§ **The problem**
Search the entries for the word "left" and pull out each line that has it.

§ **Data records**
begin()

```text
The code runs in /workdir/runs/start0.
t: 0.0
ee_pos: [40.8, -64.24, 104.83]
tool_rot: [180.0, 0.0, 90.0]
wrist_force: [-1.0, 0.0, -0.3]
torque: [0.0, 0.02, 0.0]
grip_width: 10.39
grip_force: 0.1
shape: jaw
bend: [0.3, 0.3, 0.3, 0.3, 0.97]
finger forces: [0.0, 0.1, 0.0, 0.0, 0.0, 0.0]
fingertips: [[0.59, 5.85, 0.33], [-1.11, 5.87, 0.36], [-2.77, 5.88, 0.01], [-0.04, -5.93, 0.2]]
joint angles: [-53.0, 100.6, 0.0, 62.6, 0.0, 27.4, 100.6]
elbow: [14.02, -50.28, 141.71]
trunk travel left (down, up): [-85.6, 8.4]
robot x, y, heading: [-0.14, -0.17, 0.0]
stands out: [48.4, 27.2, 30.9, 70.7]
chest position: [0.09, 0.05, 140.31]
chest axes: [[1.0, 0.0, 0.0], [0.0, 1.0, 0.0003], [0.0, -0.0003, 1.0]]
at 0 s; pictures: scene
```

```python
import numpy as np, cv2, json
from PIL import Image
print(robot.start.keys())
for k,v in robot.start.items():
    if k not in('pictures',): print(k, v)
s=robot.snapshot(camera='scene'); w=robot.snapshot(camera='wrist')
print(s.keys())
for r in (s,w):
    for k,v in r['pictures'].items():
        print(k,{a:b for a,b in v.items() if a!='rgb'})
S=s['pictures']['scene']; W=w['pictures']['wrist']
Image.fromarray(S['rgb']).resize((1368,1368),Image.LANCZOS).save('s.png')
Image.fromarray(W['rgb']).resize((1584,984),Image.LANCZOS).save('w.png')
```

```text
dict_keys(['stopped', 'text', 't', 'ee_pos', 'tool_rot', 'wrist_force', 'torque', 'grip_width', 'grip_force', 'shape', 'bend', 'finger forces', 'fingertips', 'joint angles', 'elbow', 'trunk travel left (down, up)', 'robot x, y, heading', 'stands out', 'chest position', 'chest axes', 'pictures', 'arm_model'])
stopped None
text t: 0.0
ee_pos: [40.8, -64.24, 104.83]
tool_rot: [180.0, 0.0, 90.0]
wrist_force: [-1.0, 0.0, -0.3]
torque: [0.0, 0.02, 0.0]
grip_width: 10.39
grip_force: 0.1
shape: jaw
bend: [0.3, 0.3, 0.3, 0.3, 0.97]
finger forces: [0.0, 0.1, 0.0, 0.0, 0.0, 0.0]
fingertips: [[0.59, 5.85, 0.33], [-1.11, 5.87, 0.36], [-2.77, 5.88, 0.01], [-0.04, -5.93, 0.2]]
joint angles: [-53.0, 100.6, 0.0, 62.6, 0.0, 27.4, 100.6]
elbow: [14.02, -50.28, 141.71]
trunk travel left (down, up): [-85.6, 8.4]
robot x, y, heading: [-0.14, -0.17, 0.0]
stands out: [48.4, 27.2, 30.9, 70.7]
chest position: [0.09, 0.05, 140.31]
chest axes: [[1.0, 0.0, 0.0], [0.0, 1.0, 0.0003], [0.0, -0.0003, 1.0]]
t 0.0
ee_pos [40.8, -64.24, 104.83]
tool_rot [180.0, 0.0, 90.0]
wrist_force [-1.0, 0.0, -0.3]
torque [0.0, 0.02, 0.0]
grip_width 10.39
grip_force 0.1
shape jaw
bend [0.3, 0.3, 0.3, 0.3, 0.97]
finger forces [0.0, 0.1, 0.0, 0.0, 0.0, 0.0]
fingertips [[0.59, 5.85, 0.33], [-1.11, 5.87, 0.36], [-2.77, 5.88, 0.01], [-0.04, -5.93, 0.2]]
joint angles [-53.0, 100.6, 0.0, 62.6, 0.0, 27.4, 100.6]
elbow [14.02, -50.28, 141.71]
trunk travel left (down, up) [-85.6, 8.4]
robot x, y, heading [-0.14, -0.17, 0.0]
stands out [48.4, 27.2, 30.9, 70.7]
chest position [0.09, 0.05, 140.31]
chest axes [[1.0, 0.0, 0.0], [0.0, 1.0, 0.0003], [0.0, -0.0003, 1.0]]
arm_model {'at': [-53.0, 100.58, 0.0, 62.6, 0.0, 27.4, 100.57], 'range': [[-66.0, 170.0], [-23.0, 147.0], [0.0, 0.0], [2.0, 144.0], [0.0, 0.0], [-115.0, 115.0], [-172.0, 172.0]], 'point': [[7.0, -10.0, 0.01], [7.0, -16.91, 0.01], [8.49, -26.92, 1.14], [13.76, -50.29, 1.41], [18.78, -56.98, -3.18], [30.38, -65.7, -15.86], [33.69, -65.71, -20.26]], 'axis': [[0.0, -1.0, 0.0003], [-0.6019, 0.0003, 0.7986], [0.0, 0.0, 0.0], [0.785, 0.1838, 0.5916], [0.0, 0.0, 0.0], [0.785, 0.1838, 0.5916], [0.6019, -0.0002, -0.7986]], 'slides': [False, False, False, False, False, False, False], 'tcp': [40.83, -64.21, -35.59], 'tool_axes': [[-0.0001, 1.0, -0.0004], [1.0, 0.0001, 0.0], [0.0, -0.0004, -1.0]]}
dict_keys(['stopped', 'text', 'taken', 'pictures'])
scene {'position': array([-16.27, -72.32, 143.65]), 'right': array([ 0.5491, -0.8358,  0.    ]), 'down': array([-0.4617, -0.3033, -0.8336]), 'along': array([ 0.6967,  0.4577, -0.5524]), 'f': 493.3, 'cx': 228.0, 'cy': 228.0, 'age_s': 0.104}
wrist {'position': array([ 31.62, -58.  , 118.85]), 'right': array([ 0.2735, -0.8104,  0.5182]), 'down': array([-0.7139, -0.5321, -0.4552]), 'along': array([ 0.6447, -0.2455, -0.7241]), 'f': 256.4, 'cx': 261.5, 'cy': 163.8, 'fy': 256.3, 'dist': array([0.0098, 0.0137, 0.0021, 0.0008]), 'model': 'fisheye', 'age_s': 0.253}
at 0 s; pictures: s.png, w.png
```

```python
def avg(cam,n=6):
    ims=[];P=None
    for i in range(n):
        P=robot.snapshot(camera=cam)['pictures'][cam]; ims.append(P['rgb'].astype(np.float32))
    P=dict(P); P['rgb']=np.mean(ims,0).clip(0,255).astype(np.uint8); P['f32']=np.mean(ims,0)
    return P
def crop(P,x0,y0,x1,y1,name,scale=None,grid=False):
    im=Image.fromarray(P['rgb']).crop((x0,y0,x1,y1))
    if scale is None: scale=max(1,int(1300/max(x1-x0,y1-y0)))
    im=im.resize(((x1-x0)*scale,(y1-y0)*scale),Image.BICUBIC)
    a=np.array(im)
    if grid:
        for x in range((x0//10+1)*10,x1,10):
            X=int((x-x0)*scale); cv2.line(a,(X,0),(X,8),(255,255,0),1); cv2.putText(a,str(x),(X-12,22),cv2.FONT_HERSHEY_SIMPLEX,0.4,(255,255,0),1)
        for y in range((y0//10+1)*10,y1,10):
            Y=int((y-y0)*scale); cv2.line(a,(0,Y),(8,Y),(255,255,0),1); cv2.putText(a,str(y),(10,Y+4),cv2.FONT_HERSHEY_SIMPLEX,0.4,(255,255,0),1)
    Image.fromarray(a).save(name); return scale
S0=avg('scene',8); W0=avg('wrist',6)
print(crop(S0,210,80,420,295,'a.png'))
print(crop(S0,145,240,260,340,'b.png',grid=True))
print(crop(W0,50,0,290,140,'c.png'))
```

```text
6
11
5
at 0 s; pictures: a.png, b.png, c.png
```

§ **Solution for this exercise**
trunk travel left (down, up): [-85.6, 8.4]
dict_keys(['stopped', 'text', 't', 'ee_pos', 'tool_rot', 'wrist_force', 'torque', 'grip_width', 'grip_force', 'shape', 'bend', 'finger forces', 'fingertips', 'joint angles', 'elbow', 'trunk travel left (down, up)', 'robot x, y, heading', 'stands out', 'chest position', 'chest axes', 'pictures', 'arm_model'])
trunk travel left (down, up): [-85.6, 8.4]
trunk travel left (down, up) [-85.6, 8.4]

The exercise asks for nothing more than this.